Майор из Джелалабада рассказал мне как-то историю о том, как ездил летом 87-го в отпуск. Жена с дочкой встретили его в аэропорту. Взяв такси, помчали в город. Жена всю дорогу плакала, целовала его в белесые виски мокрыми холодными губами. Когда подъезжали к дому, дочь спросила:

– Папочка, а ты будешь мне дарить две шоколадки перед школой?

– Две много, но одну – обязательно! – улыбнулся он.

– Папочка, я хочу две, – попросила дочка. – Дядя Валера каждое утро, когда уходил от нас, дарил мне две шоколадки.

Майор закрыл глаза. Счастливый хмель из него, словно клином, вышибло. Он попросил шофера остановить машину. По крыше тяжело били капли дождя.

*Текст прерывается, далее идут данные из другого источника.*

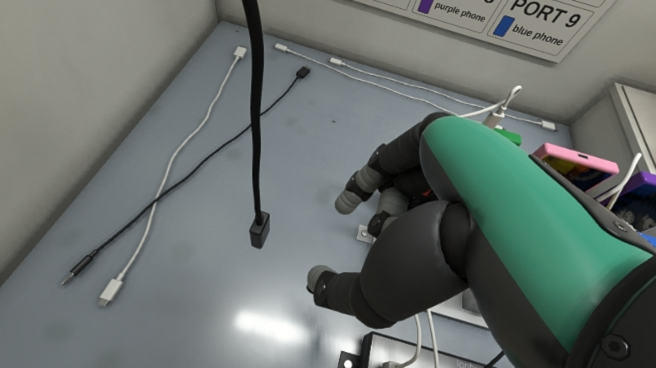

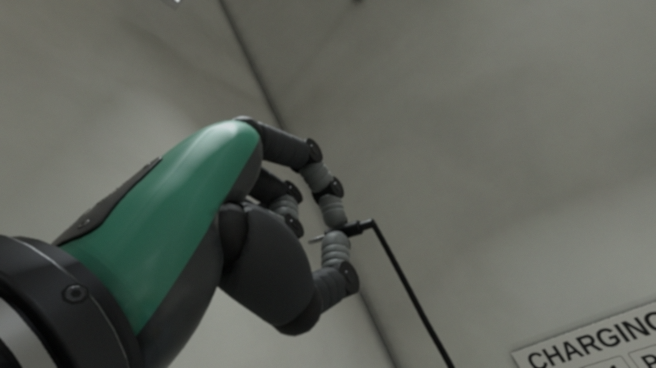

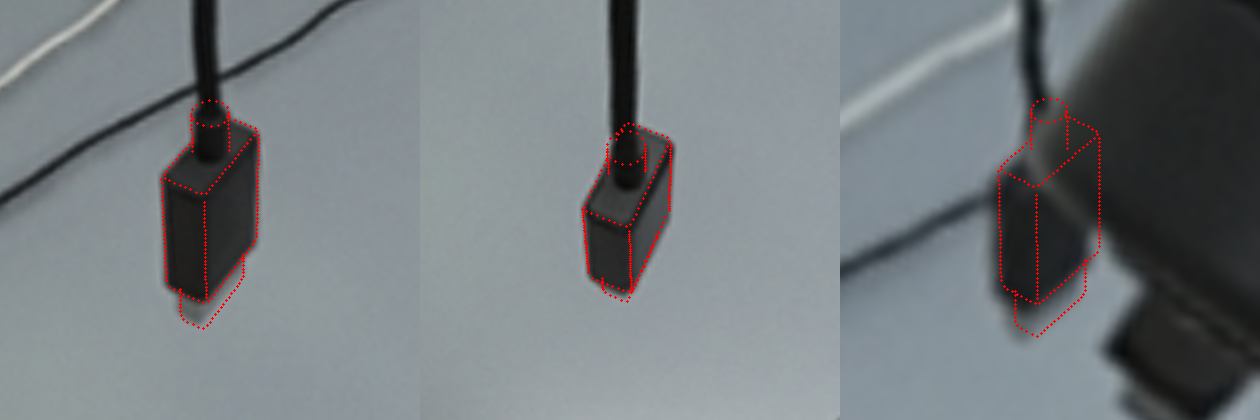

Майор протянул водителю четвертной и попросил довезти жену и дочь до дому. Взял сумку и пошел прочь. С тех пор он их не видел…

***

– Эх, жизня моя, – Ушаков звучно ударил ладонями по икрам, – комедия со смертельным исходом! Братцы, а знаете, как проверять верность жены, когда возвращаешься с полигона домой?

– Мне бы для начала отженихаться. – Славка заблестел картечинками глаз.

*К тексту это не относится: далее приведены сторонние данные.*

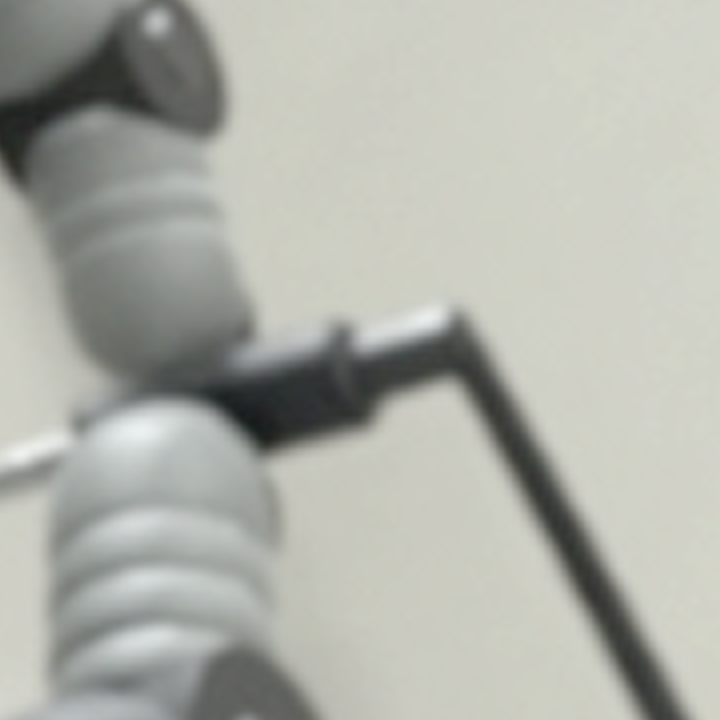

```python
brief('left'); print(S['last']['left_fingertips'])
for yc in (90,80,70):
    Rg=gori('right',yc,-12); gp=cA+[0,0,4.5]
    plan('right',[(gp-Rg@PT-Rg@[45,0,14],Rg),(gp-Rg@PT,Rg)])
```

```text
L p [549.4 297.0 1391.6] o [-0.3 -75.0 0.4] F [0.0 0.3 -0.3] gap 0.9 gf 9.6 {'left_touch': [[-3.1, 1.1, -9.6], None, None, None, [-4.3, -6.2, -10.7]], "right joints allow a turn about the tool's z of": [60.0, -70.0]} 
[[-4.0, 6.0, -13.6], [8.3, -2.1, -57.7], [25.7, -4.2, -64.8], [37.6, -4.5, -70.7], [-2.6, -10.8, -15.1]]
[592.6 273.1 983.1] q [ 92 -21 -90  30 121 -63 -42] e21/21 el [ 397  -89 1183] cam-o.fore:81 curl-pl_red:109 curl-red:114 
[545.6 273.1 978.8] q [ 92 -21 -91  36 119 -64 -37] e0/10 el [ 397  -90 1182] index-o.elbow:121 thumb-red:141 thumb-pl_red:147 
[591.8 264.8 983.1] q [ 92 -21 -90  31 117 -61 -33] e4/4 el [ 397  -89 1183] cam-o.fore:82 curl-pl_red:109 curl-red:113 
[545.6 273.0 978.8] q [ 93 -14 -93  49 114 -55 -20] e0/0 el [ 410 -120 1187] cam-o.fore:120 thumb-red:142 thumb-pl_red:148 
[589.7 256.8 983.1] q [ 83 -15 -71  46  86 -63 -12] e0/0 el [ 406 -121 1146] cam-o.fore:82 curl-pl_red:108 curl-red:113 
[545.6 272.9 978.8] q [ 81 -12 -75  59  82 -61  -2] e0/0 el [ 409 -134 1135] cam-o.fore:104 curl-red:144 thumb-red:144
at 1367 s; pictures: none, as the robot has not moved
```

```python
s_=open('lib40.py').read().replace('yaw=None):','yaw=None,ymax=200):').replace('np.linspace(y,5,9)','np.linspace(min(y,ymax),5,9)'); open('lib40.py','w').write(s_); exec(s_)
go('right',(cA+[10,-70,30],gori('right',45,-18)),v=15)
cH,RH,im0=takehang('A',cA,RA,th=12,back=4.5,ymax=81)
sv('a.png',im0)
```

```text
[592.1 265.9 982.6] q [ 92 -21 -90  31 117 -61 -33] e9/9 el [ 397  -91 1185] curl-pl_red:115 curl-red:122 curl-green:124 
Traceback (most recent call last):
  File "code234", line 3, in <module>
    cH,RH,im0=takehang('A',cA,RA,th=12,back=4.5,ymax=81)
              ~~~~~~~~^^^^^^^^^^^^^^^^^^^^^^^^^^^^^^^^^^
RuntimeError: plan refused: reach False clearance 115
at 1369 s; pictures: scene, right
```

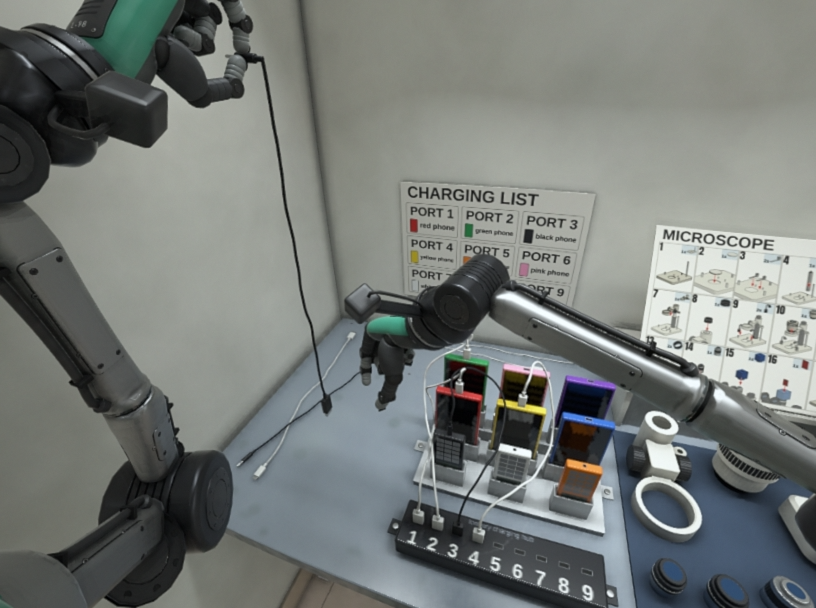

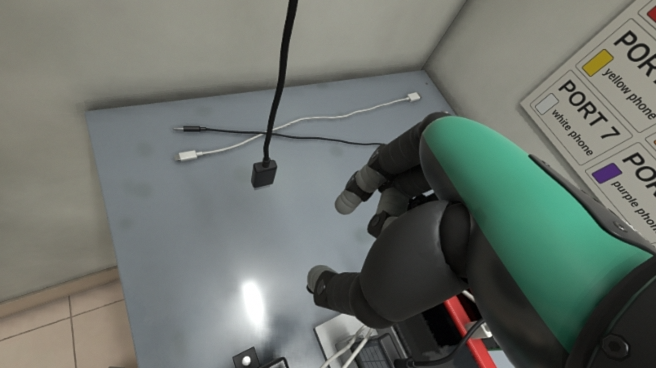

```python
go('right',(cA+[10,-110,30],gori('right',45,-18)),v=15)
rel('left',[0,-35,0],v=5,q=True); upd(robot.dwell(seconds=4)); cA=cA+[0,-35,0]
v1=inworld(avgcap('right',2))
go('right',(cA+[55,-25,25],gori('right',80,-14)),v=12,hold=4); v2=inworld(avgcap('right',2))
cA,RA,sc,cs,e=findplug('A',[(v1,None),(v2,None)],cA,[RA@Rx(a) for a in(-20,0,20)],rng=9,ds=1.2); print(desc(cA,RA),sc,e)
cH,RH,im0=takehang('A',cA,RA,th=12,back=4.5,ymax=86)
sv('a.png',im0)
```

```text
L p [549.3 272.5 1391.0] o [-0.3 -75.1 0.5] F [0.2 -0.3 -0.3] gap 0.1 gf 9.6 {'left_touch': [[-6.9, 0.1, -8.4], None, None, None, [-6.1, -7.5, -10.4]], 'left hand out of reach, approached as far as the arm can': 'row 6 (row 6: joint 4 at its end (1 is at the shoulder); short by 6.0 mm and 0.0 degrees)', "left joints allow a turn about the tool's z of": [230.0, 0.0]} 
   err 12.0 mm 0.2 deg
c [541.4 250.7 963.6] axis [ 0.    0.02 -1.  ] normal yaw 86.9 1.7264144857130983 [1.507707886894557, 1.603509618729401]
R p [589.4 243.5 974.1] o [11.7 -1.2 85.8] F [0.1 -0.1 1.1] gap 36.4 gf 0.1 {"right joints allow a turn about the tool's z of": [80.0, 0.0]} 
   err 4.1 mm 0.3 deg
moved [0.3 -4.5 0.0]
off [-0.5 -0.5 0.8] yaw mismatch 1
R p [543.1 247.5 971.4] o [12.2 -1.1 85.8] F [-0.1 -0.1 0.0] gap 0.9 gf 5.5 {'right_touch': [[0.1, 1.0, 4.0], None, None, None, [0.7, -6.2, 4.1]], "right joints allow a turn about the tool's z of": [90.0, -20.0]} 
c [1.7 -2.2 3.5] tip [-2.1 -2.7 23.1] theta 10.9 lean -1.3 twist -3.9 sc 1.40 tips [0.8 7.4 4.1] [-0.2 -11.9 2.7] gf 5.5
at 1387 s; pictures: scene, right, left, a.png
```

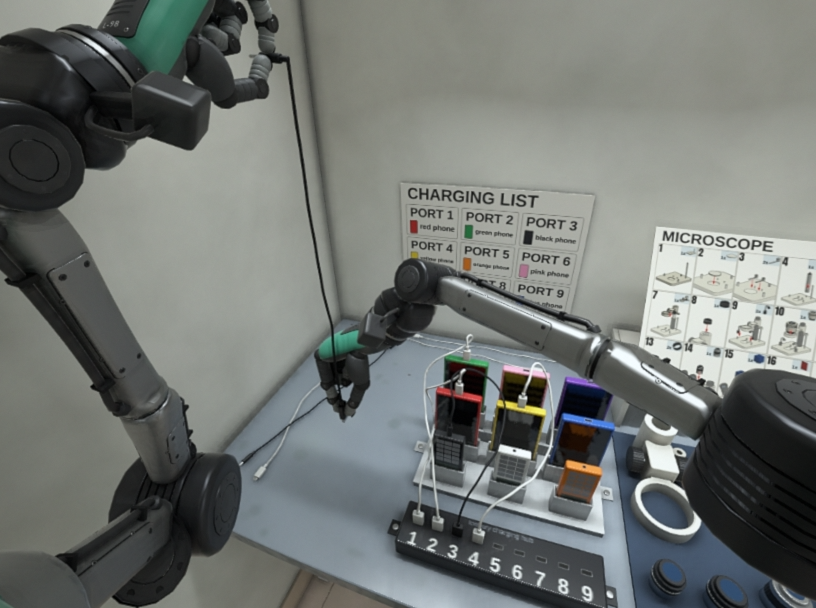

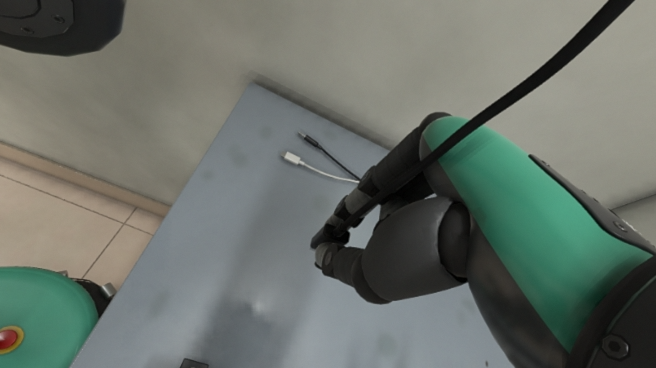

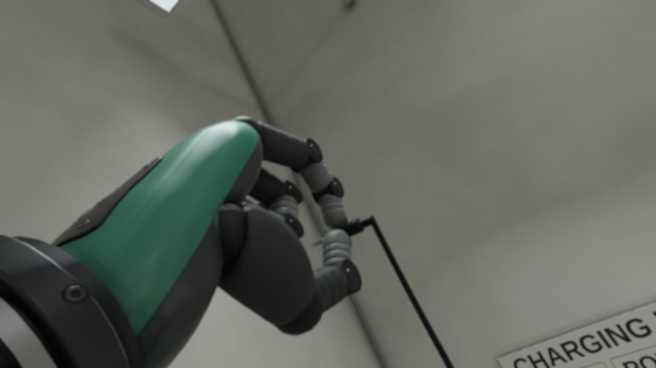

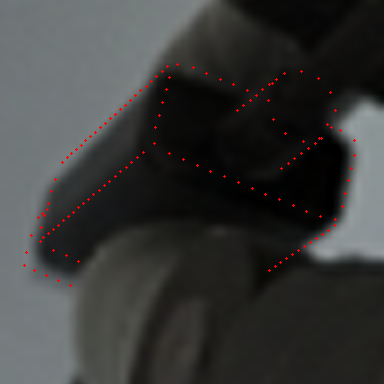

– Это от тебя никуда не улетит, – постановил Ушаков, – ежели ты сам не улетишь. Так вот, метода т-такая: подъезжаешь к дому, идешь к подъезду, грохочешь сапогами на полную мощь. Старухи на лавках замирают, притаившись от ужаса. Набираешь в легкие побольше воздуха и орешь им, что есть мочи: «Ну, что, б…!» А они тебе в ответ:

«Это мы-то б..?! А вот твоя, такая-растакая..!» Тут ты все и узнаешь.

Замкомбата Корниенко и заместитель командира полка Ляшенко, незаметно появившиеся в комнате во время монолога Ушакова, затряслись от беззвучного смеха. Адлюков прихлопнул в ладоши.

– Ай да комбат! – Корниенко смахнул слезу.

– Ты бы, – неожиданно посерьезнел Ушаков, – лучше меньше смеялся, да дело бы делал.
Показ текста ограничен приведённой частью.